Gugatan itu khusus menyebutkan bahwa cincin seperti yang dicari itu sebelum ini laku terjual US$260 ribu, sedangkan batu bertulis yang diperkirakan berasal dari Suriah utara bernilai antara $30 ribu sampai $50 ribu. Tidak disebutkan berapa harga sekeping uang emas, yang salah satunya berukiran Kaisar Romawi Hadrian dari abad pertama, dan yang satunya lagi bergambar penggantinya, Kaisar Antonius Pius.
Foto-foto benda antik itu ditemukan dalam sebuah komputer setelah serangan udara AS di Suriah yang menewaskan tokoh ISIS Abu Sayyaf.

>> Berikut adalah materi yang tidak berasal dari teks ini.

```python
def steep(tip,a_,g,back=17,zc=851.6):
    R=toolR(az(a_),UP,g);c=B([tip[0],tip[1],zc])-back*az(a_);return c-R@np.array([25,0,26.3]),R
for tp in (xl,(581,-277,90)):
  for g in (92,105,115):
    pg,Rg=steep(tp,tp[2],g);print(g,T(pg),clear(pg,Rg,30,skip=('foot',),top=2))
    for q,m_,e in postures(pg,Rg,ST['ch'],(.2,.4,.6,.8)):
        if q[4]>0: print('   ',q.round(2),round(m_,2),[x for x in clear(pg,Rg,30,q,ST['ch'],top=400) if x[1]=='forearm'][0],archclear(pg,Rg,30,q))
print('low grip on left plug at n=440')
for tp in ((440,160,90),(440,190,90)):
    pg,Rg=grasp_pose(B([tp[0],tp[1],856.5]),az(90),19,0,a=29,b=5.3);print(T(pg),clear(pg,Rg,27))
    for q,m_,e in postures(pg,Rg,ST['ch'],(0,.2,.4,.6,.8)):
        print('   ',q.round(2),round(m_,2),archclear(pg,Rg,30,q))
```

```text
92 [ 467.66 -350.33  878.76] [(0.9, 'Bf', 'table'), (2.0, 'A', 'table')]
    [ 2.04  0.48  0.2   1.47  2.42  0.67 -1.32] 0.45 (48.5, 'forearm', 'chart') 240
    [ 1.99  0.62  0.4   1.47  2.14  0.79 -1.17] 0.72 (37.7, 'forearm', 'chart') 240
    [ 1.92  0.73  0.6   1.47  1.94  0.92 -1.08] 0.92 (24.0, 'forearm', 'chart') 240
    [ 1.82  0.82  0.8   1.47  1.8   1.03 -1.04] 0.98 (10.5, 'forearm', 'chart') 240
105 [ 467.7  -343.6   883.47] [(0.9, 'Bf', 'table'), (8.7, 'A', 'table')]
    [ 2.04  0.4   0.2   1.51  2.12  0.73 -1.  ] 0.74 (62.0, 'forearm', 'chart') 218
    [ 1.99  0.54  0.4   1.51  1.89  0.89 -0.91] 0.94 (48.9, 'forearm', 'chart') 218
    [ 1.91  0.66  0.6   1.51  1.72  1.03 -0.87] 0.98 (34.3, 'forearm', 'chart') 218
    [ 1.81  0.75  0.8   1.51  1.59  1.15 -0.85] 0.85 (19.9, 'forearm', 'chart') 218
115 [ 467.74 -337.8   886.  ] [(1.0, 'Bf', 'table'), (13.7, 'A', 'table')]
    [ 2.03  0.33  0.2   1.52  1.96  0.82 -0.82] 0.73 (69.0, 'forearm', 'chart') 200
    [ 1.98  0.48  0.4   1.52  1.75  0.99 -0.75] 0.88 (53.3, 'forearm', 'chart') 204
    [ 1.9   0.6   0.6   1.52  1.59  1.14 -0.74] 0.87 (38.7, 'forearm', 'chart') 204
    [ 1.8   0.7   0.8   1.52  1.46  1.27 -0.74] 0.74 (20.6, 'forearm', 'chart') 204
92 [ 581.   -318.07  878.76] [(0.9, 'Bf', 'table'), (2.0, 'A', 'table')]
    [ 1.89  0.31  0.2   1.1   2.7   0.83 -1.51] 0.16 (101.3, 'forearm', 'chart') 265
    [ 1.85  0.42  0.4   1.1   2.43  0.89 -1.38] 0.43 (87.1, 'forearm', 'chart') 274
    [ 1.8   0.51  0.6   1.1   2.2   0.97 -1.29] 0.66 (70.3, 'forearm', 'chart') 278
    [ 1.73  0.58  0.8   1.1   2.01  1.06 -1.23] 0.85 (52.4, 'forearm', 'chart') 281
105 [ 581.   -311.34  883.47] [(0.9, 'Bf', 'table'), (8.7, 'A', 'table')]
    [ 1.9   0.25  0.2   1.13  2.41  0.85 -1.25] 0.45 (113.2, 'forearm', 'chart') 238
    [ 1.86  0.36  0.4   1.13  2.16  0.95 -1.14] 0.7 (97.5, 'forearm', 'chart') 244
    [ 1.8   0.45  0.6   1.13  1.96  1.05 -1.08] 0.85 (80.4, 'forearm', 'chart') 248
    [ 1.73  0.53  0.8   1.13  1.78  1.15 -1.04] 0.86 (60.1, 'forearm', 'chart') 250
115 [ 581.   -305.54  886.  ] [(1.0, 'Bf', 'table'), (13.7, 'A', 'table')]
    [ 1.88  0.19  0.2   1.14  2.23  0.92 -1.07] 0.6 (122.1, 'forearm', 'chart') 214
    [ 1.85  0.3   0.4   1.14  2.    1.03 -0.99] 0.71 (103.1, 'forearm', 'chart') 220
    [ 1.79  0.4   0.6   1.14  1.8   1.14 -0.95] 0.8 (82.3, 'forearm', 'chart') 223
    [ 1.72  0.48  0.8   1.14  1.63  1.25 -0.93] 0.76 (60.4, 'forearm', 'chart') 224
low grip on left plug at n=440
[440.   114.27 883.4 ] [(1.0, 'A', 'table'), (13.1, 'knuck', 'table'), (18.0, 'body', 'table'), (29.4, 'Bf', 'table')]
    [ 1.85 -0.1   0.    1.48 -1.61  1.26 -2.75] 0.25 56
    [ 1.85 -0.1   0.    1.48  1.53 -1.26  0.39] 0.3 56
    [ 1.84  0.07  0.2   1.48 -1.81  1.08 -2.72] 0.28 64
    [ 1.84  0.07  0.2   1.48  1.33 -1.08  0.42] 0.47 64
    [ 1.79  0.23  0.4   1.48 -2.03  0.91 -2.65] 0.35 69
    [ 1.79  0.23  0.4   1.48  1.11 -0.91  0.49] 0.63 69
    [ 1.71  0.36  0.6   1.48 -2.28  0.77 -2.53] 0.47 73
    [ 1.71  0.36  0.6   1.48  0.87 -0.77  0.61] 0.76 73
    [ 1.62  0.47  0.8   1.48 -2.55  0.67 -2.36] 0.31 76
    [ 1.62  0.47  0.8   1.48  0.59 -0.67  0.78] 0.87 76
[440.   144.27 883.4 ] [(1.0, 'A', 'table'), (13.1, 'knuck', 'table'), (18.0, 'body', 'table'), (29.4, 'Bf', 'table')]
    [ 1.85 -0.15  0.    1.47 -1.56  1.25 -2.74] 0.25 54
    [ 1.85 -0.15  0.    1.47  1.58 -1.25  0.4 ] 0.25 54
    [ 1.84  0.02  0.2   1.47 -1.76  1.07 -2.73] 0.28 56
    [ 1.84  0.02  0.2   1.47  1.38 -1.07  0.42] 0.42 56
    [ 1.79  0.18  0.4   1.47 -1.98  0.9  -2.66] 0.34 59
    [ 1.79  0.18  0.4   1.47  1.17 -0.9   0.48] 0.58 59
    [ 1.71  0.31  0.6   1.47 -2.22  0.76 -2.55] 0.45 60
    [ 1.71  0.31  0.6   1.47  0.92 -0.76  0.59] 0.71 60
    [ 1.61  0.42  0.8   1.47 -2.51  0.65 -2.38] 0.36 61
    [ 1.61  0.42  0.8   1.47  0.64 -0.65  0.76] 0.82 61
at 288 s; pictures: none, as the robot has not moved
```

Dokumen yang ditemukan kemudian menunjukkan bahwa Abu Sayyaf, sebagai kepala bagian benda-benda purbakala ISIS, memberi izin penggalian benda-benda kuno di kawasan yang dikuasai kelompok itu dan hasilnya dijual untuk mengongkosi operasi ISIS.
Kelompok ISIS dikabarkan mendapat sedikitnya 20 persen dari hasil penjualan benda-benda kuno itu di pasar gelap. Menurut butir-butir dalam tuntutan hukum itu, setelah Abu Sayyaf tewas, di rumah tokoh ISIS itu ditemukan sejumlah benda-benda kuno termasuk ratusan keping uang emas, yang “tampaknya sedang siap untuk dijual di pasar internasional.” Benda-benda kuno itu kemudian dikembalikan kepada pemerintah Irak. [isa/sp]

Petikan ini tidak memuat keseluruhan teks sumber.